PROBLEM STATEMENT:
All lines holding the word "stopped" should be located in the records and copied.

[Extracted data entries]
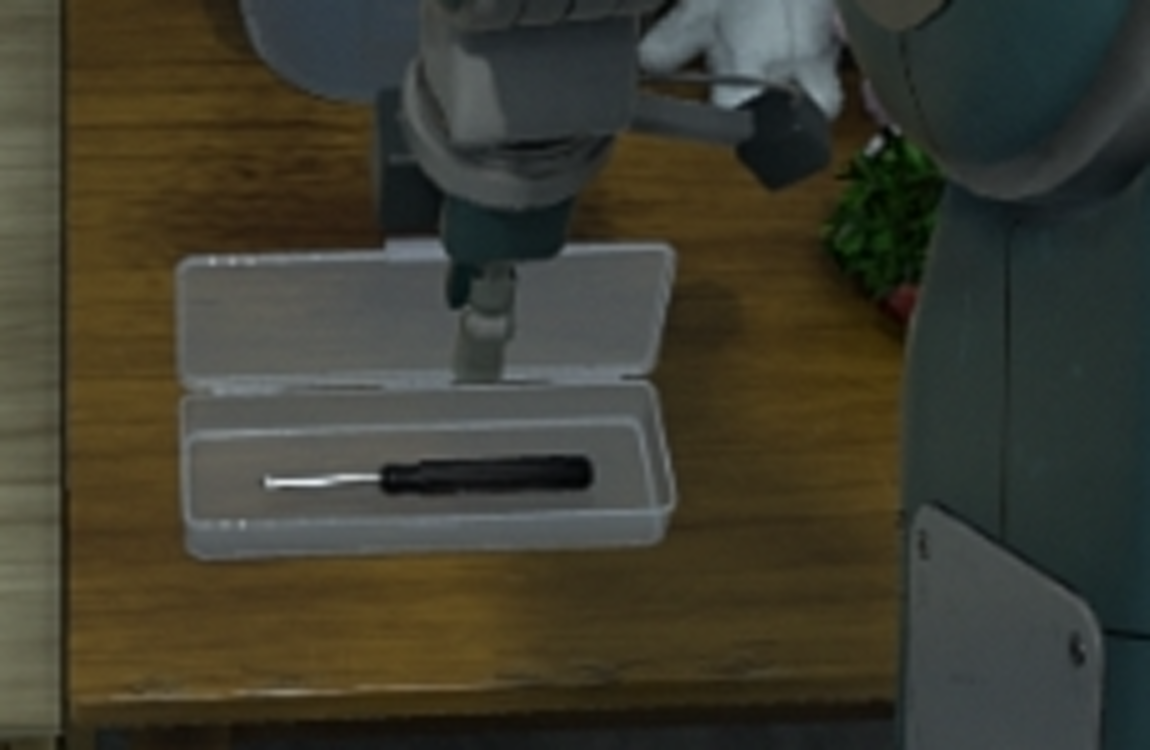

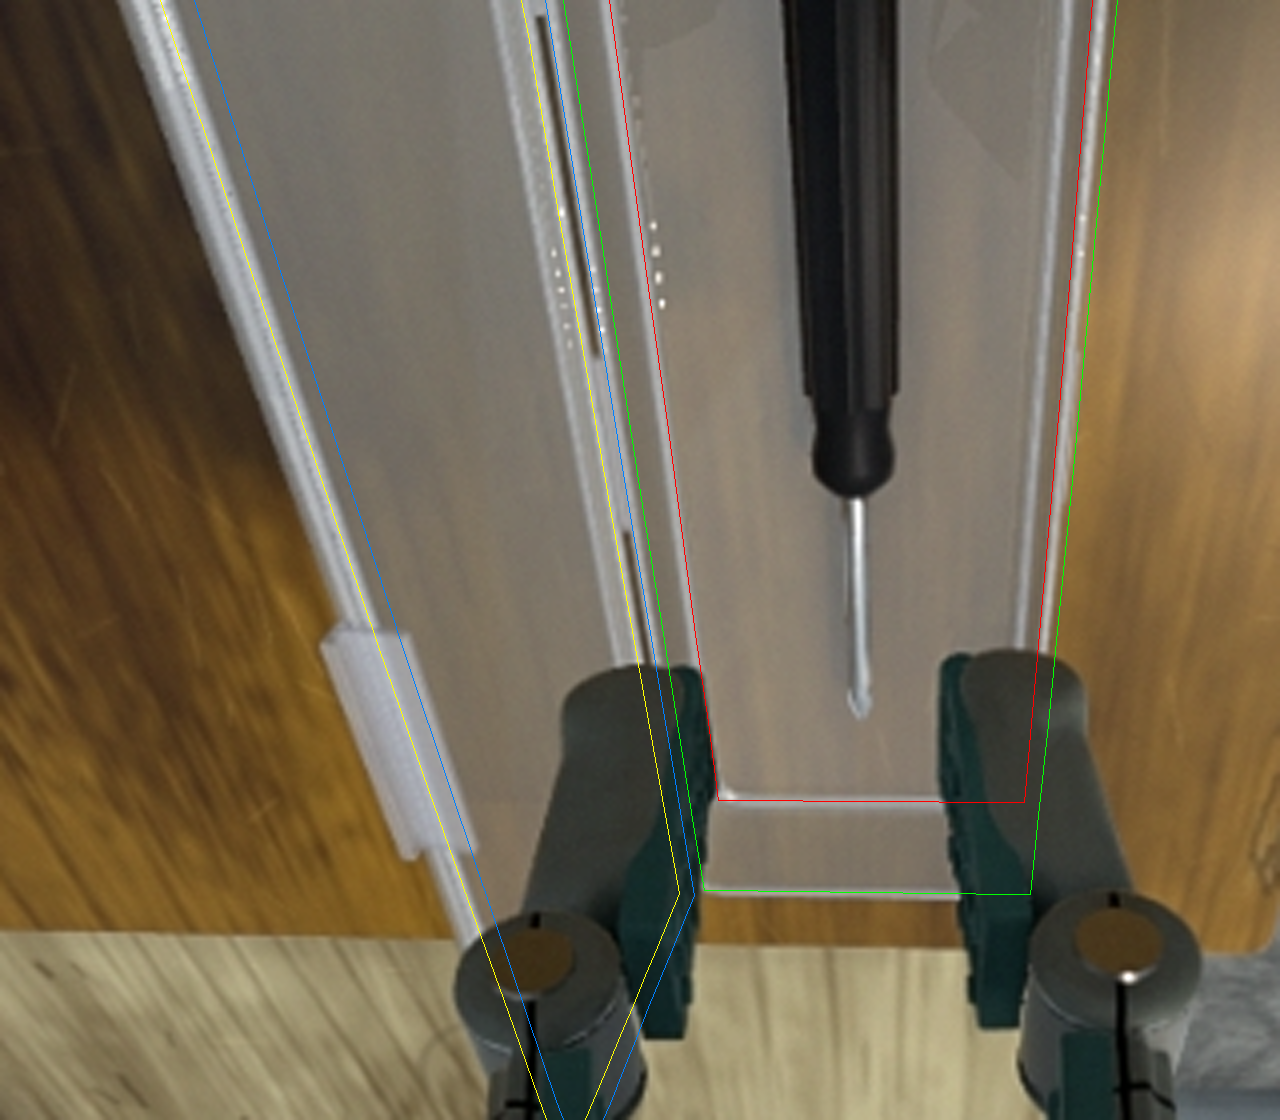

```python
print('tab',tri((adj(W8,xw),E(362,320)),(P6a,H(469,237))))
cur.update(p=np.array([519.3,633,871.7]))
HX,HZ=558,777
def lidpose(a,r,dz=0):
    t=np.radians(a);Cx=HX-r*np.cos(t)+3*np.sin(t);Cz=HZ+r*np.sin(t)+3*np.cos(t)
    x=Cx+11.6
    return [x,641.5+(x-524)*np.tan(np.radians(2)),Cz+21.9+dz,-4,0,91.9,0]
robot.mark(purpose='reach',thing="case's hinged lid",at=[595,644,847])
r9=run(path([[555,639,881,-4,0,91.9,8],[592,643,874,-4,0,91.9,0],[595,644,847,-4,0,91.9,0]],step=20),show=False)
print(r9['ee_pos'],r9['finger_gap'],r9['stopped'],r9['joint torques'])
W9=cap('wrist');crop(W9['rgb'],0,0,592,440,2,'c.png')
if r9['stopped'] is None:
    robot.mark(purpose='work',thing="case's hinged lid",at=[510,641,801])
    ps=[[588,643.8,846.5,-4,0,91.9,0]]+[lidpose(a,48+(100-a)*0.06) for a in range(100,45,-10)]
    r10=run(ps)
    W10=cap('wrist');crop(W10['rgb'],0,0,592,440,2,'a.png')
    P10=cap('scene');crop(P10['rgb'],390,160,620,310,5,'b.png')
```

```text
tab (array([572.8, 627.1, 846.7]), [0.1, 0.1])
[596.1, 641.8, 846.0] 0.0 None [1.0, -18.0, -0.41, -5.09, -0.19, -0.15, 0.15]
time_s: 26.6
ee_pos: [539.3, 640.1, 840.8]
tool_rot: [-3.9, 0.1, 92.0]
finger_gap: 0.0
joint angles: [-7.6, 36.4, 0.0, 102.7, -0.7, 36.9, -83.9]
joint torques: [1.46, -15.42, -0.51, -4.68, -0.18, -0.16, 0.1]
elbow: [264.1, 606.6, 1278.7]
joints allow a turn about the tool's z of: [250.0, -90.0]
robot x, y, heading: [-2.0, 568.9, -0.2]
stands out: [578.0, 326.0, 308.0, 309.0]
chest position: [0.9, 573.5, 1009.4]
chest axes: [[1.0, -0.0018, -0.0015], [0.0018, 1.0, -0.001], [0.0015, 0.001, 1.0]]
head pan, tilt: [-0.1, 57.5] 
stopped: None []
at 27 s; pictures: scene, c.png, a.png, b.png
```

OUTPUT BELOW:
print(r9['ee_pos'],r9['finger_gap'],r9['stopped'],r9['joint torques'])
if r9['stopped'] is None:
stopped: None []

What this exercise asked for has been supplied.